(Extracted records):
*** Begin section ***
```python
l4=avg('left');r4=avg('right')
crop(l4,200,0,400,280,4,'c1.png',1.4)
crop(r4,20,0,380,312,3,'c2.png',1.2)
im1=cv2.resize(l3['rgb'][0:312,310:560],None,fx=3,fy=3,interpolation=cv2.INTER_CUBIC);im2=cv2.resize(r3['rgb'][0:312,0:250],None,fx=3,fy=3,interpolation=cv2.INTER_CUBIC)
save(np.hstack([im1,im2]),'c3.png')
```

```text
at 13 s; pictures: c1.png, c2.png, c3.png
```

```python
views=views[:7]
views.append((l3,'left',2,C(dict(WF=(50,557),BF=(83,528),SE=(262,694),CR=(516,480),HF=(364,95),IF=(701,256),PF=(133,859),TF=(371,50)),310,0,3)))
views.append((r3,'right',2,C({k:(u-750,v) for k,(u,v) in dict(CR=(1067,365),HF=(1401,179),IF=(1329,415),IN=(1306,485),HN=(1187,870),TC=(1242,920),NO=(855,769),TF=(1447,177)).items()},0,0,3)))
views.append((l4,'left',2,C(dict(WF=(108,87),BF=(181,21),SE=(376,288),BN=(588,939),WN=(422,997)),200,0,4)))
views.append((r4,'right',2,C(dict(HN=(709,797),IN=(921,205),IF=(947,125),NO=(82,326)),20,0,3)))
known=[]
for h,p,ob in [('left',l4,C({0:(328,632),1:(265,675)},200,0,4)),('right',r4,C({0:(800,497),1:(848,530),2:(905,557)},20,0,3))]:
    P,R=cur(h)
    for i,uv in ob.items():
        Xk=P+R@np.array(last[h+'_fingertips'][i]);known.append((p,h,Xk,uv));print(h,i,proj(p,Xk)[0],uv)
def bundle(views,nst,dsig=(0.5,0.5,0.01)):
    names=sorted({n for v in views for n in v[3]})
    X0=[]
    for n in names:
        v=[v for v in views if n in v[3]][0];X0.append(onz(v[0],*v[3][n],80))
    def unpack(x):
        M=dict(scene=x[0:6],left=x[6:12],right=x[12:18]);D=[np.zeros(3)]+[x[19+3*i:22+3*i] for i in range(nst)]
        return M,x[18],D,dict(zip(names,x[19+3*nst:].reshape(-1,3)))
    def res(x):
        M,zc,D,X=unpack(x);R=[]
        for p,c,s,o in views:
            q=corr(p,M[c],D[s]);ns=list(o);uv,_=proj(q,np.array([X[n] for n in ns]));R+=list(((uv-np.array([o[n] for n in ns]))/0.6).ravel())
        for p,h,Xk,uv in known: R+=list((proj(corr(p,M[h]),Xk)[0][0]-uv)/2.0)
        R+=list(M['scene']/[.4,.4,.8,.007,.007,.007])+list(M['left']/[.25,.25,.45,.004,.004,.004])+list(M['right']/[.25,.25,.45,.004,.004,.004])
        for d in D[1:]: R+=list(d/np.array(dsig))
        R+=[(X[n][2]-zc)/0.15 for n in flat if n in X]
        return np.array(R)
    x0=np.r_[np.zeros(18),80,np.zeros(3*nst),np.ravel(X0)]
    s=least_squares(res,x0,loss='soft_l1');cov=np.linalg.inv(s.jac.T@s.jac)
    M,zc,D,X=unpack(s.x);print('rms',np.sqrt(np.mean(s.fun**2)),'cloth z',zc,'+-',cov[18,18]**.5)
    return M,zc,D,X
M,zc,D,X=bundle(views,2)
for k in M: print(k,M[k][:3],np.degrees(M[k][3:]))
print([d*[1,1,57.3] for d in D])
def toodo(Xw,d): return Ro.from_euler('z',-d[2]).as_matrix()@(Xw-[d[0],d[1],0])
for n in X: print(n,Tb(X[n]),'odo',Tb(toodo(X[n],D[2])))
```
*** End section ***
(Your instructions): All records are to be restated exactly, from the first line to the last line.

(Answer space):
```python
l4=avg('left');r4=avg('right')
crop(l4,200,0,400,280,4,'c1.png',1.4)
crop(r4,20,0,380,312,3,'c2.png',1.2)
im1=cv2.resize(l3['rgb'][0:312,310:560],None,fx=3,fy=3,interpolation=cv2.INTER_CUBIC);im2=cv2.resize(r3['rgb'][0:312,0:250],None,fx=3,fy=3,interpolation=cv2.INTER_CUBIC)
save(np.hstack([im1,im2]),'c3.png')
```

```text
at 13 s; pictures: c1.png, c2.png, c3.png
```

```python
views=views[:7]
views.append((l3,'left',2,C(dict(WF=(50,557),BF=(83,528),SE=(262,694),CR=(516,480),HF=(364,95),IF=(701,256),PF=(133,859),TF=(371,50)),310,0,3)))
views.append((r3,'right',2,C({k:(u-750,v) for k,(u,v) in dict(CR=(1067,365),HF=(1401,179),IF=(1329,415),IN=(1306,485),HN=(1187,870),TC=(1242,920),NO=(855,769),TF=(1447,177)).items()},0,0,3)))
views.append((l4,'left',2,C(dict(WF=(108,87),BF=(181,21),SE=(376,288),BN=(588,939),WN=(422,997)),200,0,4)))
views.append((r4,'right',2,C(dict(HN=(709,797),IN=(921,205),IF=(947,125),NO=(82,326)),20,0,3)))
known=[]
for h,p,ob in [('left',l4,C({0:(328,632),1:(265,675)},200,0,4)),('right',r4,C({0:(800,497),1:(848,530),2:(905,557)},20,0,3))]:
    P,R=cur(h)
    for i,uv in ob.items():
        Xk=P+R@np.array(last[h+'_fingertips'][i]);known.append((p,h,Xk,uv));print(h,i,proj(p,Xk)[0],uv)
def bundle(views,nst,dsig=(0.5,0.5,0.01)):
    names=sorted({n for v in views for n in v[3]})
    X0=[]
    for n in names:
        v=[v for v in views if n in v[3]][0];X0.append(onz(v[0],*v[3][n],80))
    def unpack(x):
        M=dict(scene=x[0:6],left=x[6:12],right=x[12:18]);D=[np.zeros(3)]+[x[19+3*i:22+3*i] for i in range(nst)]
        return M,x[18],D,dict(zip(names,x[19+3*nst:].reshape(-1,3)))
    def res(x):
        M,zc,D,X=unpack(x);R=[]
        for p,c,s,o in views:
            q=corr(p,M[c],D[s]);ns=list(o);uv,_=proj(q,np.array([X[n] for n in ns]));R+=list(((uv-np.array([o[n] for n in ns]))/0.6).ravel())
        for p,h,Xk,uv in known: R+=list((proj(corr(p,M[h]),Xk)[0][0]-uv)/2.0)
        R+=list(M['scene']/[.4,.4,.8,.007,.007,.007])+list(M['left']/[.25,.25,.45,.004,.004,.004])+list(M['right']/[.25,.25,.45,.004,.004,.004])
        for d in D[1:]: R+=list(d/np.array(dsig))
        R+=[(X[n][2]-zc)/0.15 for n in flat if n in X]
        return np.array(R)
    x0=np.r_[np.zeros(18),80,np.zeros(3*nst),np.ravel(X0)]
    s=least_squares(res,x0,loss='soft_l1');cov=np.linalg.inv(s.jac.T@s.jac)
    M,zc,D,X=unpack(s.x);print('rms',np.sqrt(np.mean(s.fun**2)),'cloth z',zc,'+-',cov[18,18]**.5)
    return M,zc,D,X
M,zc,D,X=bundle(views,2)
for k in M: print(k,M[k][:3],np.degrees(M[k][3:]))
print([d*[1,1,57.3] for d in D])
def toodo(Xw,d): return Ro.from_euler('z',-d[2]).as_matrix()@(Xw-[d[0],d[1],0])
for n in X: print(n,Tb(X[n]),'odo',Tb(toodo(X[n],D[2])))
```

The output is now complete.